The synganglion of the jumping spider Marpissa muscosa (Arachnida: Salticidae): Insights from histology, immunohistochemistry and microCT analysis.

Jumping spiders are known for their extraordinary cognitive abilities. The underlying nervous system structures, however, are largely unknown. Here, we explore and describe the anatomy of the brain in the jumping spider Marpissa muscosa (Clerck, 1757) by means of paraffin histology, X-ray microCT analysis and immunohistochemistry as well as three-dimensional reconstruction. In the prosoma, the CNS is a clearly demarcated mass that surrounds the esophagus. The anteriormost neuromere, the protocerebrum, comprises nine bilaterally paired neuropils, including the mushroom bodies and one unpaired midline neuropil, the arcuate body. Further ventrally, the synganglion comprises the cheliceral (deutocerebrum) and pedipalpal neuropils (tritocerebrum). Synapsin-immunoreactivity in all neuropils is generally strong, while allatostatin-immunoreactivity is mostly present in association with the arcuate body and the stomodeal bridge. The most prominent neuropils in the spider brain, the mushroom bodies and the arcuate body, were suggested to be higher integrating centers of the arthropod brain. The mushroom body in M. muscosa is connected to first and second order visual neuropils of the lateral eyes, and the arcuate body to the second order neuropils of the anterior median eyes (primary eyes) through a visual tract.

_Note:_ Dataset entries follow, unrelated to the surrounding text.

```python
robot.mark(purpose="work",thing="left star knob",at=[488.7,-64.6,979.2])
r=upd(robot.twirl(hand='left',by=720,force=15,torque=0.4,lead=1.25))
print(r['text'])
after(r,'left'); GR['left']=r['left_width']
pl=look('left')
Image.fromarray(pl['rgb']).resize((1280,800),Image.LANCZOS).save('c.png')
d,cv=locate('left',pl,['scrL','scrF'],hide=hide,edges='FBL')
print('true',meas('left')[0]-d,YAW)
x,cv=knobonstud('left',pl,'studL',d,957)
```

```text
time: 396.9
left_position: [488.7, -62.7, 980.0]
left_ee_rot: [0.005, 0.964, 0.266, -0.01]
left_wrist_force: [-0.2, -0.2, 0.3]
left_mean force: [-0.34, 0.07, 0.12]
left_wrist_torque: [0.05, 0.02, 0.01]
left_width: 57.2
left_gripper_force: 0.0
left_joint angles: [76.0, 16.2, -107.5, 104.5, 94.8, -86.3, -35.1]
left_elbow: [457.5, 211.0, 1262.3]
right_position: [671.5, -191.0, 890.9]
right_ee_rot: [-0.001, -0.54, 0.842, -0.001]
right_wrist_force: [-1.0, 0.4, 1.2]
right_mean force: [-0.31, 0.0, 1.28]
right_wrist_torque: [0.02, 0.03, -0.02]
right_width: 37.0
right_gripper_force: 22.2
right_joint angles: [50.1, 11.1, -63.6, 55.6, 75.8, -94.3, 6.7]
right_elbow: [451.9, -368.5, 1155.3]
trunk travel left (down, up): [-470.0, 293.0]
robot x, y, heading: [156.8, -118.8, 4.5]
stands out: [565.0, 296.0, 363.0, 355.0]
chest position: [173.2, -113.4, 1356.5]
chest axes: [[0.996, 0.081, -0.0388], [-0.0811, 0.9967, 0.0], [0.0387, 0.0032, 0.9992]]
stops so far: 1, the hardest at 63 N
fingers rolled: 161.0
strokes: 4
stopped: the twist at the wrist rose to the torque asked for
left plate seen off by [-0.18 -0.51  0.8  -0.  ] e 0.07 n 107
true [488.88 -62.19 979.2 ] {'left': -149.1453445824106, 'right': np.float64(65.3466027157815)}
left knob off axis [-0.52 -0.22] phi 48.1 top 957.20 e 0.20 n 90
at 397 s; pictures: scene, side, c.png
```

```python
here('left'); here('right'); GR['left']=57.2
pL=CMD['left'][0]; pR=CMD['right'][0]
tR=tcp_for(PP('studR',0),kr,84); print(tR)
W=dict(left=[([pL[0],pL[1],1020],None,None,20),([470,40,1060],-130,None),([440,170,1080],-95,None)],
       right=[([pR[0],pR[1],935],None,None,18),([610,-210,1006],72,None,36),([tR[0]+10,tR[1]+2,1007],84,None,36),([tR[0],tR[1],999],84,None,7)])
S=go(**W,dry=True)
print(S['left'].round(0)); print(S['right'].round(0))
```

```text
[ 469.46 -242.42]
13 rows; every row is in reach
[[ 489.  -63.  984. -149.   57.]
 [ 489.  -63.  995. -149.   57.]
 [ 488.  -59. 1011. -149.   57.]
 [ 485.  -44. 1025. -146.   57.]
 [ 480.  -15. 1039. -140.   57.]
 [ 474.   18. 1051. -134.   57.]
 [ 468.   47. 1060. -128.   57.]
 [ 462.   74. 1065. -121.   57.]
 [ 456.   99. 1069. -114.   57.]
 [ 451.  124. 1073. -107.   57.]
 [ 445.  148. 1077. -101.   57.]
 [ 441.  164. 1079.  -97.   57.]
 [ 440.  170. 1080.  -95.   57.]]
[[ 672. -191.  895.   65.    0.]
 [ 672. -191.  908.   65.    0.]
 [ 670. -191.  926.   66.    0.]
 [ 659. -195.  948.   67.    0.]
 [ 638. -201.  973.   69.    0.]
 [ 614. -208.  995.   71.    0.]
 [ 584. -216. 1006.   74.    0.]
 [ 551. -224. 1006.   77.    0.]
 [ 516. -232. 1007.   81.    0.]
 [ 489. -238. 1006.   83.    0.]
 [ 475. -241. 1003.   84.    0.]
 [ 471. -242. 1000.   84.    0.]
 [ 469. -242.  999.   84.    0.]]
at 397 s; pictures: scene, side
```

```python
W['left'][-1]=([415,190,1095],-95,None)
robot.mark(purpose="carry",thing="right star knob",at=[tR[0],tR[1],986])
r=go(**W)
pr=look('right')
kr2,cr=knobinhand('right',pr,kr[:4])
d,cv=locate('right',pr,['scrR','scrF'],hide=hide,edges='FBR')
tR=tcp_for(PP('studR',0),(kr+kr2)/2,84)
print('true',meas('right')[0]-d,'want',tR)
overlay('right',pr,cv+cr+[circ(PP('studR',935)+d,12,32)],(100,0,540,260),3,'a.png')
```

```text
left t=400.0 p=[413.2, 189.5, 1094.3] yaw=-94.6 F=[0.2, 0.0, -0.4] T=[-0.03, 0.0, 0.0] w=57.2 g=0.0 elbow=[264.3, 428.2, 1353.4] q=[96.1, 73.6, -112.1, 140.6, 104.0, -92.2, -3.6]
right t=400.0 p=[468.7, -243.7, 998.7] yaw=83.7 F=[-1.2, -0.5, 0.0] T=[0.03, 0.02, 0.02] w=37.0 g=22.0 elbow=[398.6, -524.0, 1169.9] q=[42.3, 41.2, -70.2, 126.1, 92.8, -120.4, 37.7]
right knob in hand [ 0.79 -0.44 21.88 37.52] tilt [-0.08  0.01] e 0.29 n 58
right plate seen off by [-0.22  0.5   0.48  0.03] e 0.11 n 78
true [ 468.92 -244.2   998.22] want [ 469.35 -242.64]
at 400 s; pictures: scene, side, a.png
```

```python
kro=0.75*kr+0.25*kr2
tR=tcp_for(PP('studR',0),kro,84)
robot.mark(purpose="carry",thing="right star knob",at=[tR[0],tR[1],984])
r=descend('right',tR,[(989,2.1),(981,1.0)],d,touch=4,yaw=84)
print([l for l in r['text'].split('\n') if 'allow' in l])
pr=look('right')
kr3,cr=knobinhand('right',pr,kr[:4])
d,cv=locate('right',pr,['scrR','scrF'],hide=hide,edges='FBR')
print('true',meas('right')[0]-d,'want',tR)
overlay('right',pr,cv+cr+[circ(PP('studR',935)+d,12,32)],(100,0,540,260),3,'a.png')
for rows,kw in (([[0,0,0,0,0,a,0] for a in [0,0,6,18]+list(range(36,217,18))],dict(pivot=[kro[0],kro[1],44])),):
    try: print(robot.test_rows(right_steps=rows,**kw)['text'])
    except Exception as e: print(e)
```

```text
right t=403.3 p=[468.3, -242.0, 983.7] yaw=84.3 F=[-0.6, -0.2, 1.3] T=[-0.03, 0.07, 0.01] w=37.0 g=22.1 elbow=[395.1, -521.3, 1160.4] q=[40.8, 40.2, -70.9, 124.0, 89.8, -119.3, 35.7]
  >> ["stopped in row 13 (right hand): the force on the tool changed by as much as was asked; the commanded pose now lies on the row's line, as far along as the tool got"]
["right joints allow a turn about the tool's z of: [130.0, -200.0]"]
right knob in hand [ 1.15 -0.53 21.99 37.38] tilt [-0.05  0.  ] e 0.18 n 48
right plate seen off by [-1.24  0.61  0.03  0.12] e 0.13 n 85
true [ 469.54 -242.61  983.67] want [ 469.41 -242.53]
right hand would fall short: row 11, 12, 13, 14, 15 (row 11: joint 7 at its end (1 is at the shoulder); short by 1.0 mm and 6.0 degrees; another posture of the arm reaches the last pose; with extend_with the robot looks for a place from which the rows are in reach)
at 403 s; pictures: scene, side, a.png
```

The connection of both, visual neuropils and eyes and arcuate body, as well as their large size corroborates the hypothesis that these neuropils play an important role in cognition and locomotion control of jumping spiders. In addition, we show that the architecture of the brain of M. muscosa and some previously investigated salticids differs significantly from that of the wandering spider Cupiennius salei, especially with regard to structure and arrangement of visual neuropils and mushroom body. Thus, we need to explore the anatomical conformities and specificities of the brains of different spider taxa in order to understand evolutionary transformations of the arthropod brain.